Methods: A retrospective study was conducted of all patients presenting during a period between 1992 and 2006 to the private practice of a paediatric ophthalmologist, with either congenital III or monocular elevation deficiency. For patients requiring surgical intervention pre- and post-surgical data were documented and analysed.
Results: A total of 19 congenital III and 13 monocular elevation deficiency patients were identified. There were eight surgical patients in each congenital III nerve palsy group and in the monocular elevation deficiency group. The congenital III group had a preoperative mean exotropia for near of −36 prism dioptres (PD) compared with postoperative mean exotropia for near −16 PD. Preoperative mean hypotropia for near of −19 PD was improved to postoperative mean hypotropia of −5 PD. The monocular elevation deficiency group had preoperative mean esotropia for near of +6 PD compared with postoperative mean exotropia for near −5 PD. Preoperative mean hypotropia for near of −15 PD was improved to postoperative mean hypotropia of −7 PD. At last follow up both groups had a majority of mild or no amblyopia noted.

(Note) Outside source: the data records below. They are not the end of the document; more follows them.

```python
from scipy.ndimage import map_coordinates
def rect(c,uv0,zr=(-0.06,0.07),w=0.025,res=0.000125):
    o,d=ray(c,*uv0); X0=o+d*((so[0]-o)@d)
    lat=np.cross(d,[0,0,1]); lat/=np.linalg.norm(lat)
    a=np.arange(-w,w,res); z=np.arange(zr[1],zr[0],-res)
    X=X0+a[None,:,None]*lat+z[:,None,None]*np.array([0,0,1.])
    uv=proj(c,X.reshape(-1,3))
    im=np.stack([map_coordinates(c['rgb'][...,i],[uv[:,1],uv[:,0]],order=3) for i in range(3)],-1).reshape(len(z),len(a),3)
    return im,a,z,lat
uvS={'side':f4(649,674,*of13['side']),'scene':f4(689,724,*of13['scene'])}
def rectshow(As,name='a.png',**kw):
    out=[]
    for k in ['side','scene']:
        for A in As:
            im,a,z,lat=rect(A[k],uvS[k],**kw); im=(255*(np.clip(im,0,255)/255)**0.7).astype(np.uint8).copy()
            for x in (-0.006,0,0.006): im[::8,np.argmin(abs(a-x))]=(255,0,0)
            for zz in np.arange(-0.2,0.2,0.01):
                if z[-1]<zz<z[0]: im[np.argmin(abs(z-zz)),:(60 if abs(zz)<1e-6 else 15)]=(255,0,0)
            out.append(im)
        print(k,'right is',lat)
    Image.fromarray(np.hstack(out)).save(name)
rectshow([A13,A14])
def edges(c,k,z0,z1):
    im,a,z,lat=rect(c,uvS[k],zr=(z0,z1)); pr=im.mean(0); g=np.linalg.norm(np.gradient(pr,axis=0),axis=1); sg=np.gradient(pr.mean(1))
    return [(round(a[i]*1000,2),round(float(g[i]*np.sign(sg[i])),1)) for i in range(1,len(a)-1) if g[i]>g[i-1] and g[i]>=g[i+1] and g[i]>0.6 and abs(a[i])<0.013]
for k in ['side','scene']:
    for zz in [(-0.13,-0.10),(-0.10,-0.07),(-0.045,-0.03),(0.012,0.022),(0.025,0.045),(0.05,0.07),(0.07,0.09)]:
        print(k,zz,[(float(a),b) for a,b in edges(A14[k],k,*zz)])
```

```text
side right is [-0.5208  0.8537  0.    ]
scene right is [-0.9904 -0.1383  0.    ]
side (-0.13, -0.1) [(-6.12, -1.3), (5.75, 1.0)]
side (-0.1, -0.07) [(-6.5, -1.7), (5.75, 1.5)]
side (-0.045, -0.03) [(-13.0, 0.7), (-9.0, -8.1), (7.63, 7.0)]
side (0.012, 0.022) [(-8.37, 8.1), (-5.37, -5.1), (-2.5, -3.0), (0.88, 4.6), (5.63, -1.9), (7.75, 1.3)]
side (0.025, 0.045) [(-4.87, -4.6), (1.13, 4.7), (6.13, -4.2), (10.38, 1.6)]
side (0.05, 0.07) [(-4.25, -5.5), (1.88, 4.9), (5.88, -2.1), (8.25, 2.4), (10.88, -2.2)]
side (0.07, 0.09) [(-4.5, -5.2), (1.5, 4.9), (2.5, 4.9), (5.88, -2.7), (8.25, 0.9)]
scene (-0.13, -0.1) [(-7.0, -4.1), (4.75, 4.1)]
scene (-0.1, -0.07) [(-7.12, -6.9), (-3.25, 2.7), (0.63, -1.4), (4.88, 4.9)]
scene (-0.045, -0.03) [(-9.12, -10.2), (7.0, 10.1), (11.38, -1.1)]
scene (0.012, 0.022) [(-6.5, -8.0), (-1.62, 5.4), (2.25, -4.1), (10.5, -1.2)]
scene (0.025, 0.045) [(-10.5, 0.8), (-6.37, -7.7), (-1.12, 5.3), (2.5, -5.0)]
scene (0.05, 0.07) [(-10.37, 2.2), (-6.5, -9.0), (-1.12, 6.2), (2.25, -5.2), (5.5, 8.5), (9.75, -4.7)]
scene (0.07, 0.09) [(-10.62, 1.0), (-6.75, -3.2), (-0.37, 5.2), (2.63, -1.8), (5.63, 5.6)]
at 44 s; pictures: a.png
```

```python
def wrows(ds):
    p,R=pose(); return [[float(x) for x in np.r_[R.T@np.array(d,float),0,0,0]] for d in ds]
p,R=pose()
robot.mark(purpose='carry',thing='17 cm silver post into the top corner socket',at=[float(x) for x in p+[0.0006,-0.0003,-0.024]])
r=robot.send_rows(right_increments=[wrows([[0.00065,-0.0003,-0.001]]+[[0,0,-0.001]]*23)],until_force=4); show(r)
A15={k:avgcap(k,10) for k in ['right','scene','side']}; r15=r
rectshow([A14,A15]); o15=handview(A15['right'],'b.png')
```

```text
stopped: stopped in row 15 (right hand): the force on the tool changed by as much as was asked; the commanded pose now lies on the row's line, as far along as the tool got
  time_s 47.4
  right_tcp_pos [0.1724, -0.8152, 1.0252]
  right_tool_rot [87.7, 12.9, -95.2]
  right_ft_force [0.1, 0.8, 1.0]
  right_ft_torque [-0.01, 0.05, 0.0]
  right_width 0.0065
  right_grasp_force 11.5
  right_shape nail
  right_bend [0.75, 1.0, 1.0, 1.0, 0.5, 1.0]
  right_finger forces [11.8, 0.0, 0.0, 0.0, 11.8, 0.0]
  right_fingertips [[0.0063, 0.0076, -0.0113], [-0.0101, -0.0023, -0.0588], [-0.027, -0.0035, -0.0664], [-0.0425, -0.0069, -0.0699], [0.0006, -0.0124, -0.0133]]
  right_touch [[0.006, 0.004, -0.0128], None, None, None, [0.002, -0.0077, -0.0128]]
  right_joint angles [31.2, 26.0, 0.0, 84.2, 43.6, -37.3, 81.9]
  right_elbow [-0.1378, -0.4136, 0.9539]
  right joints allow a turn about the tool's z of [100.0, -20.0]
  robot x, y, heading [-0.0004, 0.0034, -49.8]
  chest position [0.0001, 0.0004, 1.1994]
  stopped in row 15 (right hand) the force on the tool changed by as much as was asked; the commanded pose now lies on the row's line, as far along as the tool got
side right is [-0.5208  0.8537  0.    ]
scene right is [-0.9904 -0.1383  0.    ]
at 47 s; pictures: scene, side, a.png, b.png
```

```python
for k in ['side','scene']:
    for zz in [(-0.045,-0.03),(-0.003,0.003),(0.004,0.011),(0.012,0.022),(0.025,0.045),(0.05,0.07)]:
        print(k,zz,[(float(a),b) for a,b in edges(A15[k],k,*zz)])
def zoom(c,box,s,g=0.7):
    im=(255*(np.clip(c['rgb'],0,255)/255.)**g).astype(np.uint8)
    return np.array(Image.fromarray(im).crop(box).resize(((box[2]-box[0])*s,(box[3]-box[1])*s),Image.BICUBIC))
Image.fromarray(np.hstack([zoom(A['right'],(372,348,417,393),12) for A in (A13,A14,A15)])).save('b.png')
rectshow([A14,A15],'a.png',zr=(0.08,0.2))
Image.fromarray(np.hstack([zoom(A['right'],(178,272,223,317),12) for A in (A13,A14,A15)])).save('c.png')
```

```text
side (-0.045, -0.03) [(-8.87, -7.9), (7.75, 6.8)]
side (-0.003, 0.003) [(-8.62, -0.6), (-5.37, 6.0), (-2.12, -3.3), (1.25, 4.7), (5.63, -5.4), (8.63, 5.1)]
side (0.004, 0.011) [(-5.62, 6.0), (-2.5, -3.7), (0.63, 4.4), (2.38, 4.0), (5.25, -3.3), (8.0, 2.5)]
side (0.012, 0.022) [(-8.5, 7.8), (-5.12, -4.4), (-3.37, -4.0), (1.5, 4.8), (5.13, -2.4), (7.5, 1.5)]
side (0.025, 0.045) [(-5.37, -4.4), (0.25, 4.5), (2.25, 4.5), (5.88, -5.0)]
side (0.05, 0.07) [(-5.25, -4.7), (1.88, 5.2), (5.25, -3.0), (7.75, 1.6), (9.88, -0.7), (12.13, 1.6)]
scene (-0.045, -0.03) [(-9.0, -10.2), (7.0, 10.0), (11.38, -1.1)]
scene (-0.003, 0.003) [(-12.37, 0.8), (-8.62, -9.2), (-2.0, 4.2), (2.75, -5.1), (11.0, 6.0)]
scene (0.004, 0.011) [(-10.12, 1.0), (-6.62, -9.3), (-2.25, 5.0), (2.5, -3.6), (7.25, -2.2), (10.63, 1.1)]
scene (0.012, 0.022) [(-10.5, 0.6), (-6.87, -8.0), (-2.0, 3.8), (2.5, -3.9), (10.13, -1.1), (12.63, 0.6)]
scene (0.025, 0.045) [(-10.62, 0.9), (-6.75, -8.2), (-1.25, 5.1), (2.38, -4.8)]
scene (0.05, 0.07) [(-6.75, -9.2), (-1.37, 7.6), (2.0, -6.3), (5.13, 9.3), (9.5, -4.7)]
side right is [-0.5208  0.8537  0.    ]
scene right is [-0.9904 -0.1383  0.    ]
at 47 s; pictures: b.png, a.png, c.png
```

Conclusion: Superficially, congenital III and monocular elevation deficiency may appear similar, both frequently having ptosis and hypotropia as features. Careful clinical assessment of the horizontal alignment and the result of forced duction testing will usually allow them to be distinguished. Congenital III more frequently requires surgery for exotropia as well as surgery for hypotropia and monocular elevation deficiency more often requires surgery just for hypotropia. The ptosis surgery is similar for either diagnosis in this study. Significant cosmetic improvement, as well as excellent visual acuity outcomes can be achieved.